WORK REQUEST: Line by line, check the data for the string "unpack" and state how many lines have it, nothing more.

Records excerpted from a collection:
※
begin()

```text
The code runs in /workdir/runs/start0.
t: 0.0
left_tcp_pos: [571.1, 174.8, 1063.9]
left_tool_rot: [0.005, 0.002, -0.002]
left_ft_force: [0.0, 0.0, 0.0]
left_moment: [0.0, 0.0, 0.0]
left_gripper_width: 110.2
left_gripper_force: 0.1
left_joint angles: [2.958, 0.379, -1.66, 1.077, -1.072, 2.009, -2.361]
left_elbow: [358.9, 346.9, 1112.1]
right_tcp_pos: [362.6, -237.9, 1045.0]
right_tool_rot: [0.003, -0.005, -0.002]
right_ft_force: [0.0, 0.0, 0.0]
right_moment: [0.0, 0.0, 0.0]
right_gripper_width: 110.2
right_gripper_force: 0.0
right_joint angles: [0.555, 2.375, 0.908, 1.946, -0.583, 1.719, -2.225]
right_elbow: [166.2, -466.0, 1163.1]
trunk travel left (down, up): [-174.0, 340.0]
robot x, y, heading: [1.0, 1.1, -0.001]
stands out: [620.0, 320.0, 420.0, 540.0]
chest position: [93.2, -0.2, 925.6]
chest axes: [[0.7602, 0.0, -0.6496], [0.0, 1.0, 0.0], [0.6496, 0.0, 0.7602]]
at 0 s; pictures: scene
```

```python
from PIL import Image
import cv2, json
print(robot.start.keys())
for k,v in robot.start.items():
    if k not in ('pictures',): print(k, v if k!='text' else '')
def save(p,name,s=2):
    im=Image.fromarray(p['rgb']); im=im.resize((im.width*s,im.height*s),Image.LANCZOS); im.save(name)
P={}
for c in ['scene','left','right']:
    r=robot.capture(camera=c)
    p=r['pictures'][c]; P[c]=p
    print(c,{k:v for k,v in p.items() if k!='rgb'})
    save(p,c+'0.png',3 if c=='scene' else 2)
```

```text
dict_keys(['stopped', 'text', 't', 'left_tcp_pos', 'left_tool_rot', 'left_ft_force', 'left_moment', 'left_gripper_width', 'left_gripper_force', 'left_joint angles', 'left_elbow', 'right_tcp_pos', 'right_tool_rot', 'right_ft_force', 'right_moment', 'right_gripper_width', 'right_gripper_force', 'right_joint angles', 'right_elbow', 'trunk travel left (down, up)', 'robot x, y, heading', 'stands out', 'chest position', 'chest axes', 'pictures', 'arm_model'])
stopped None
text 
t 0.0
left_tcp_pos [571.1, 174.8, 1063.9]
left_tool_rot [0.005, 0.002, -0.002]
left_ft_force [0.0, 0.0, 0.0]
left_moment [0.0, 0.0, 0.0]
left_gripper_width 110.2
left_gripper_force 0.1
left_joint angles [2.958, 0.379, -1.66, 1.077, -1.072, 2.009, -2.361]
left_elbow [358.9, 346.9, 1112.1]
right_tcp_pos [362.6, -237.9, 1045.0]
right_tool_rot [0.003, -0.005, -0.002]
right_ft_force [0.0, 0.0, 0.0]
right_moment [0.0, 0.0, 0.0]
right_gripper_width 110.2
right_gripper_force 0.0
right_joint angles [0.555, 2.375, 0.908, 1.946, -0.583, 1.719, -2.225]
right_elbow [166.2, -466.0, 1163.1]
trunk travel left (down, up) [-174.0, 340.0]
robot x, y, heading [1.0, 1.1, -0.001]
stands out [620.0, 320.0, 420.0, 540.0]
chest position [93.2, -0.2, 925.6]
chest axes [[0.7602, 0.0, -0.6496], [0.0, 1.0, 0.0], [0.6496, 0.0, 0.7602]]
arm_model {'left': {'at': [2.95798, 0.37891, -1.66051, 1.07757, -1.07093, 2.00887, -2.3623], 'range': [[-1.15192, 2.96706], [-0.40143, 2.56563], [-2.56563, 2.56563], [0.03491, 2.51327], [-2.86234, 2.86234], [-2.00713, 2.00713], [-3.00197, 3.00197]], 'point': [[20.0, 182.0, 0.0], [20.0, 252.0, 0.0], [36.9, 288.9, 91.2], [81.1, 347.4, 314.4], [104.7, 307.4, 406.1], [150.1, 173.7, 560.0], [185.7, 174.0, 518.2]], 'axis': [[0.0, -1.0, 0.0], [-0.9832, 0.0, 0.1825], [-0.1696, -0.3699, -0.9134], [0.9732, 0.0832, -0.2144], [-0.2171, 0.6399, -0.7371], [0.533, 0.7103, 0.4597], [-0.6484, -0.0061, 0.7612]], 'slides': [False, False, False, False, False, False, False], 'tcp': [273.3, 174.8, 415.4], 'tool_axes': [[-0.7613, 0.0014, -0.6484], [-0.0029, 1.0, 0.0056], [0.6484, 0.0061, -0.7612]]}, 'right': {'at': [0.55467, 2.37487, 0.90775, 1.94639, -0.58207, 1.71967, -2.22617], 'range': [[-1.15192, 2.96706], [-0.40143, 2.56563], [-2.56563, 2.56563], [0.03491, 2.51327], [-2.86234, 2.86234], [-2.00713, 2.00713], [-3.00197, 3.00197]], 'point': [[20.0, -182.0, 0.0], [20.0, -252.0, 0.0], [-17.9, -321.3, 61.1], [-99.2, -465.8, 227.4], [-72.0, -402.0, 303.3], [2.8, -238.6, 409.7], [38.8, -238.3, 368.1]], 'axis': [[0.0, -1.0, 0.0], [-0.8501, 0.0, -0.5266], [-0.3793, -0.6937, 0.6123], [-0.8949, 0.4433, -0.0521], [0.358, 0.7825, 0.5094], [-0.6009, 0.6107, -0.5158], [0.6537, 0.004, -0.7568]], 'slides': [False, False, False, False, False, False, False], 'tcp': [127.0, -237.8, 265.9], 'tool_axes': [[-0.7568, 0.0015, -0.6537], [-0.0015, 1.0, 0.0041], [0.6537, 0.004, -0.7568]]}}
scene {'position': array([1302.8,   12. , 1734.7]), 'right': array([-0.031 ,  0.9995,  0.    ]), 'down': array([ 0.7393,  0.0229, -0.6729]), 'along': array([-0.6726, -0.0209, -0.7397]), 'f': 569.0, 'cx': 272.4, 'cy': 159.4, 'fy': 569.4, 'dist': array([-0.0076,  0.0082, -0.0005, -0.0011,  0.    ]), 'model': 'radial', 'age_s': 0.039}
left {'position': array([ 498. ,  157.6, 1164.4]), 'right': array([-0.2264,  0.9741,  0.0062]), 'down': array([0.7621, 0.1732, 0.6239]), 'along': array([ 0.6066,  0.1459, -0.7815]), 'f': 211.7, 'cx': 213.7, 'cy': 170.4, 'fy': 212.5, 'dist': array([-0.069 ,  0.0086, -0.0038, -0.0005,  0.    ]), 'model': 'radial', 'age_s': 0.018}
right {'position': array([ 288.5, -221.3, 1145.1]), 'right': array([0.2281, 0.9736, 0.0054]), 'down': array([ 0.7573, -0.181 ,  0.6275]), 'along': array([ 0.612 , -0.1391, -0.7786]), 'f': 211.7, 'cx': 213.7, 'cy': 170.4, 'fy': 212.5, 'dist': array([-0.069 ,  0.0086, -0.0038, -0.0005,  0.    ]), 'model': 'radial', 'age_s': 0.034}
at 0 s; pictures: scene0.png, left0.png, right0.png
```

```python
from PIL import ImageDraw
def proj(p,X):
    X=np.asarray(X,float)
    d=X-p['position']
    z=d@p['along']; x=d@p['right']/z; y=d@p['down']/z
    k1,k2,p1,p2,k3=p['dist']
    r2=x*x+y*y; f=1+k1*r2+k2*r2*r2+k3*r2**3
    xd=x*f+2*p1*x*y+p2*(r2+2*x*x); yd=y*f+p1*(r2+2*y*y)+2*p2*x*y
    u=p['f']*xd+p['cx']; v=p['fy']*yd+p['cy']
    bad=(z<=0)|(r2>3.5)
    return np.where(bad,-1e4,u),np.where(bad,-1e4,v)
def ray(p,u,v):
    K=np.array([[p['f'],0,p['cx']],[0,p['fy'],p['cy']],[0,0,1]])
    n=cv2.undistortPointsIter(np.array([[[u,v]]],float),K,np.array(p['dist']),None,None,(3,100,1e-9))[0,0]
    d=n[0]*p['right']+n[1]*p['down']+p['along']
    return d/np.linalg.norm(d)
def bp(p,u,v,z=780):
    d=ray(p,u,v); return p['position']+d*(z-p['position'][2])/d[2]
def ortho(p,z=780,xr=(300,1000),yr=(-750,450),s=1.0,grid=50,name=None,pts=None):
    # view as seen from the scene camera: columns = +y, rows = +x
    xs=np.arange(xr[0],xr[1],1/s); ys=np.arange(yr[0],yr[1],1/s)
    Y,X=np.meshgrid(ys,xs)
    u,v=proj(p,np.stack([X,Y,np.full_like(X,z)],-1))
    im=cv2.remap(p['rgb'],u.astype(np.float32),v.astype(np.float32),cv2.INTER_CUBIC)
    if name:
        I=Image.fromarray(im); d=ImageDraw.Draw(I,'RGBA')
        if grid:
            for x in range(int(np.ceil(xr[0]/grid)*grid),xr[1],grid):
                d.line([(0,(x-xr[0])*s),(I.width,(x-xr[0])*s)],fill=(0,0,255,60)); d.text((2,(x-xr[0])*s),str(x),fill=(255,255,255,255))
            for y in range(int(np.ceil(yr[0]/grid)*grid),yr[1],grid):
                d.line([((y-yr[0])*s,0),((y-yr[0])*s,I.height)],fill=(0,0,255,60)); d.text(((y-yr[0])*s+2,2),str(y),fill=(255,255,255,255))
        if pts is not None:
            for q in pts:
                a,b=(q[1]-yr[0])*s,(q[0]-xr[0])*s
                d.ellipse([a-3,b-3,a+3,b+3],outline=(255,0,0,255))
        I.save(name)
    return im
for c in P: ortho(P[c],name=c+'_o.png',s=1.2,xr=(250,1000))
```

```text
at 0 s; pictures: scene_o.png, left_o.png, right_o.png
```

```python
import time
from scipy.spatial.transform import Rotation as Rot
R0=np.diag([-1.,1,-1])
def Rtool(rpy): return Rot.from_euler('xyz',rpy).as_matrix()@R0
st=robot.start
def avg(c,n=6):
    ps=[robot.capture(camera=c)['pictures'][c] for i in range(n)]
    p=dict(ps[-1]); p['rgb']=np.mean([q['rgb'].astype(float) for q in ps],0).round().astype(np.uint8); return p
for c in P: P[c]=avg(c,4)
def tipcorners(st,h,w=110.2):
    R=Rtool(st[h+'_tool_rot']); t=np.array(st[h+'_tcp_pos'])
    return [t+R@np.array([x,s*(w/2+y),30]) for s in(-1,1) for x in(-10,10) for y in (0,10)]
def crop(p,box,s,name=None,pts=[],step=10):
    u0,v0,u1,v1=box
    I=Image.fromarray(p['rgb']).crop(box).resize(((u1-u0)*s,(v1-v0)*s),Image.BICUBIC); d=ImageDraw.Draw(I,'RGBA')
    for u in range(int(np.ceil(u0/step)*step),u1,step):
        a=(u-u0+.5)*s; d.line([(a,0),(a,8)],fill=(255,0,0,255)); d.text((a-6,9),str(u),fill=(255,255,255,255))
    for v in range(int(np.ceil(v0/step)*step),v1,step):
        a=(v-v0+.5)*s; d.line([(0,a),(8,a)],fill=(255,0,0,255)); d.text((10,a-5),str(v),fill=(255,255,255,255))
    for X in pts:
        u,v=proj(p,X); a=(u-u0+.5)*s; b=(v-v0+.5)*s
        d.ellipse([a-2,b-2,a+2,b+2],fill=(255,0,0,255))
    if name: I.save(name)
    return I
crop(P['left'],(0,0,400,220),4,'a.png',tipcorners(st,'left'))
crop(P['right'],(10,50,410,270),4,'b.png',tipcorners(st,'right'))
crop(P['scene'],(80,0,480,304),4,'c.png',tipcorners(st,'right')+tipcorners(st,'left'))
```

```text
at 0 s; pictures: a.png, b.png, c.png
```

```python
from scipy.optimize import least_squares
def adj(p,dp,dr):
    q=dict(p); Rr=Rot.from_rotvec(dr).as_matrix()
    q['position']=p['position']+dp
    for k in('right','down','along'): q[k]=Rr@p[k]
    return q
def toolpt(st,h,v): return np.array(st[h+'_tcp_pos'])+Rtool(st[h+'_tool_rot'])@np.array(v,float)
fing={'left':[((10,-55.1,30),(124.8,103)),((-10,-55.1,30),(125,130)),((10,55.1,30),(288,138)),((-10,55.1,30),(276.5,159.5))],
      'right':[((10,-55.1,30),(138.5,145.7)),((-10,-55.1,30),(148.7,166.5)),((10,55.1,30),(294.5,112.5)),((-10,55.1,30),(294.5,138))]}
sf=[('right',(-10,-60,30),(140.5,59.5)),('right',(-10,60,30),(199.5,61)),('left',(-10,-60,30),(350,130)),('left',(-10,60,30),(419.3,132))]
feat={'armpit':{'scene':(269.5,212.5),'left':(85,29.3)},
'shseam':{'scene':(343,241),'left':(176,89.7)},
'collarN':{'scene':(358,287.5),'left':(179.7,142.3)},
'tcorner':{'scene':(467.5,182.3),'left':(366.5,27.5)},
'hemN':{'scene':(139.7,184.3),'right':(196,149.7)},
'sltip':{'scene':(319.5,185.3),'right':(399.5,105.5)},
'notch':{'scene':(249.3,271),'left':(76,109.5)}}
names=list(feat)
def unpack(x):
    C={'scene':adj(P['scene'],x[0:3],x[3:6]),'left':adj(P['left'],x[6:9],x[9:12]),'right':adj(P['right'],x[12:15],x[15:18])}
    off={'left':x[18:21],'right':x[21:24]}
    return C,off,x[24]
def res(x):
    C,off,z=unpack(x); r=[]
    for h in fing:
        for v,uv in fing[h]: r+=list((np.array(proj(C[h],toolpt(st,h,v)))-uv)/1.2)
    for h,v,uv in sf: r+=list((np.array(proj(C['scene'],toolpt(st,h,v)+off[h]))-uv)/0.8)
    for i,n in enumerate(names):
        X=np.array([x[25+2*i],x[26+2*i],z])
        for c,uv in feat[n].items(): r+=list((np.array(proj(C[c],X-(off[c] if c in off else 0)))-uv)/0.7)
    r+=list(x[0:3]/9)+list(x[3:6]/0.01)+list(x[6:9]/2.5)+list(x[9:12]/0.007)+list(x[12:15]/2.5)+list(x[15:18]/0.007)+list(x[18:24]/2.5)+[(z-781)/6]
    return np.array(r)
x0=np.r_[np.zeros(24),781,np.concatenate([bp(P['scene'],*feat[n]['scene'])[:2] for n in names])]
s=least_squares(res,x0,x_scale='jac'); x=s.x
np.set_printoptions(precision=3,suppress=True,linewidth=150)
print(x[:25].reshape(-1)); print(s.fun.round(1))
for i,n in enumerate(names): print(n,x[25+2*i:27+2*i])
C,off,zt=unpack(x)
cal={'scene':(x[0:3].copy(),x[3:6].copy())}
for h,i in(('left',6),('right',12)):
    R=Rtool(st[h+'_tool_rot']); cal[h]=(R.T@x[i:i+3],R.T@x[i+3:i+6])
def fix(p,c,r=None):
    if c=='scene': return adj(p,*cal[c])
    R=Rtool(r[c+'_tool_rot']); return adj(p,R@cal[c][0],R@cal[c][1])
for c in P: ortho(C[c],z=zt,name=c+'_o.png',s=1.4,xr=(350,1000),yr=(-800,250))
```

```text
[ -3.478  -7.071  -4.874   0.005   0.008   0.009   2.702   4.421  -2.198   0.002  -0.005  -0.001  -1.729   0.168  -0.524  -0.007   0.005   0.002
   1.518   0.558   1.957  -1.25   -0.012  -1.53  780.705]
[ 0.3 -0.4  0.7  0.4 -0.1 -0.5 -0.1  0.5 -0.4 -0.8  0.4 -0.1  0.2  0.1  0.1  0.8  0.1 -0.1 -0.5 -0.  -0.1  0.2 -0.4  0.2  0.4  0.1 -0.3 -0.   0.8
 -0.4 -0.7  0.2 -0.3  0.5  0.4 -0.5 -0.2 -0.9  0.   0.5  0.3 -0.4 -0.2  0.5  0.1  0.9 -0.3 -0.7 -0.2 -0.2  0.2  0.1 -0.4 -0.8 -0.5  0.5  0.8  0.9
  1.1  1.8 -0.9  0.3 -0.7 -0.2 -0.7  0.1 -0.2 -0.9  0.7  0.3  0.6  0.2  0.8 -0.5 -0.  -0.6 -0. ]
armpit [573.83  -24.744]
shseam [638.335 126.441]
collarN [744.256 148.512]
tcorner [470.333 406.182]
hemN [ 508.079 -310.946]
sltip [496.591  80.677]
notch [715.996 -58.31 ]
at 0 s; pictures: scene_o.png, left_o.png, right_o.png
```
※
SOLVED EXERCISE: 3